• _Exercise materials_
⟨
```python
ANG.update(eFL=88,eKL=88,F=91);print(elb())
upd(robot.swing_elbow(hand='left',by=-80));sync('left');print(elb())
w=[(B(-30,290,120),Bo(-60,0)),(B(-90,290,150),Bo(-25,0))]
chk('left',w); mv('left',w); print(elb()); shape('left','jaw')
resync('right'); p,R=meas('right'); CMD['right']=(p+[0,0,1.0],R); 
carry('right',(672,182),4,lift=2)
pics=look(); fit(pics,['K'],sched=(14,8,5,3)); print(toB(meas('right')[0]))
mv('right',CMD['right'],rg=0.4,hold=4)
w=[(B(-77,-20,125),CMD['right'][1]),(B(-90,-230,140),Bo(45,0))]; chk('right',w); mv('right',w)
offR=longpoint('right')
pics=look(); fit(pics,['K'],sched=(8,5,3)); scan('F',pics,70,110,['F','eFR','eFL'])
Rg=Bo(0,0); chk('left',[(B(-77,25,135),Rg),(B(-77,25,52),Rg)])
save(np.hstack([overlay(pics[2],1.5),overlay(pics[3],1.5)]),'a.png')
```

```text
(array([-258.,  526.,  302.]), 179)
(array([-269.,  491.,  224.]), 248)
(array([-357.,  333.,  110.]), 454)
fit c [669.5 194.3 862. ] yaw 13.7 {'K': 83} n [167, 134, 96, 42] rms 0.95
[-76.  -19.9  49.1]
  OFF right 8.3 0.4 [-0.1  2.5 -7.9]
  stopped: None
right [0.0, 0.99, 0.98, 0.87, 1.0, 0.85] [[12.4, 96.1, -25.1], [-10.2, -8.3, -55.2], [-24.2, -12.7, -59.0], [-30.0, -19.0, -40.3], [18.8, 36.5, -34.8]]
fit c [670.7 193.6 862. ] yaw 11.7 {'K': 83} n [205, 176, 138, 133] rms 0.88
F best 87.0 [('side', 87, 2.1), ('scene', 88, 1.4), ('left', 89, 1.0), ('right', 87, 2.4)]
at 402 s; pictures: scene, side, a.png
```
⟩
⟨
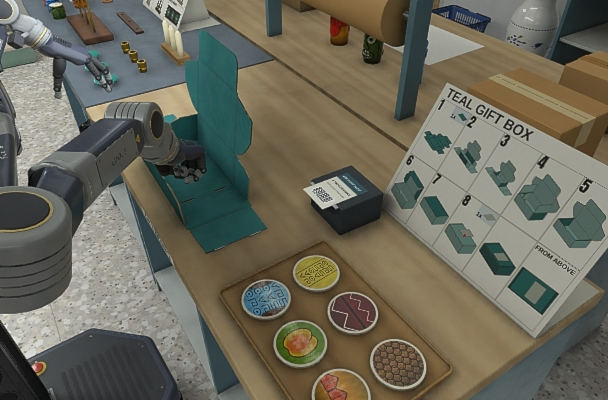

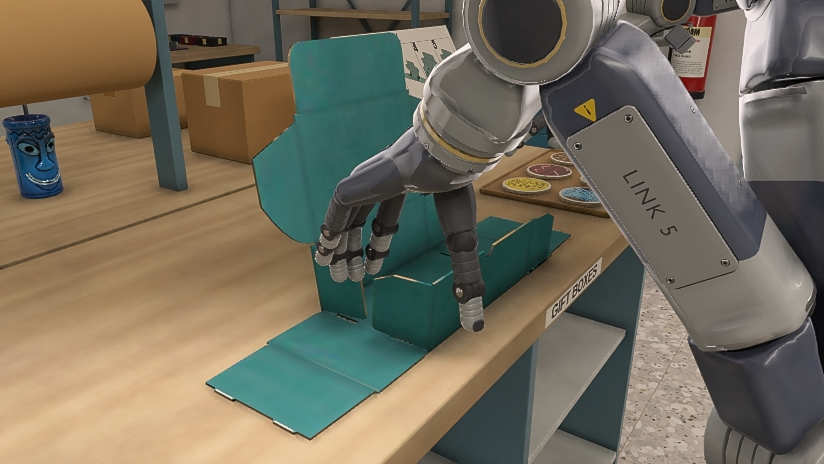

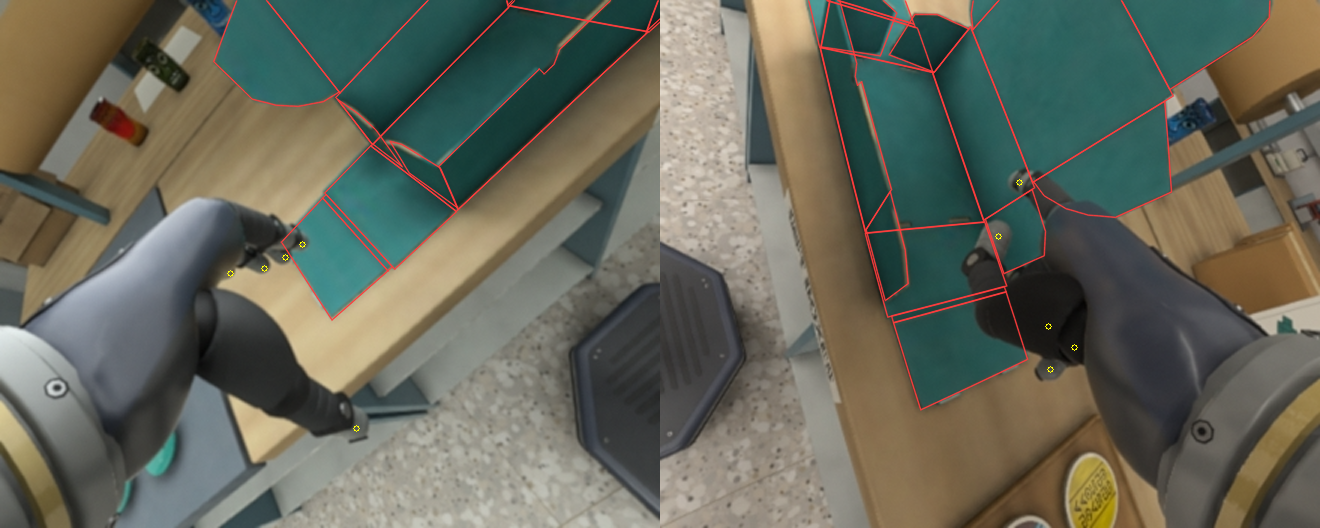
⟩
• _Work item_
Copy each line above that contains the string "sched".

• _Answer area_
pics=look(); fit(pics,['K'],sched=(14,8,5,3)); print(toB(meas('right')[0]))
pics=look(); fit(pics,['K'],sched=(8,5,3)); scan('F',pics,70,110,['F','eFR','eFL'])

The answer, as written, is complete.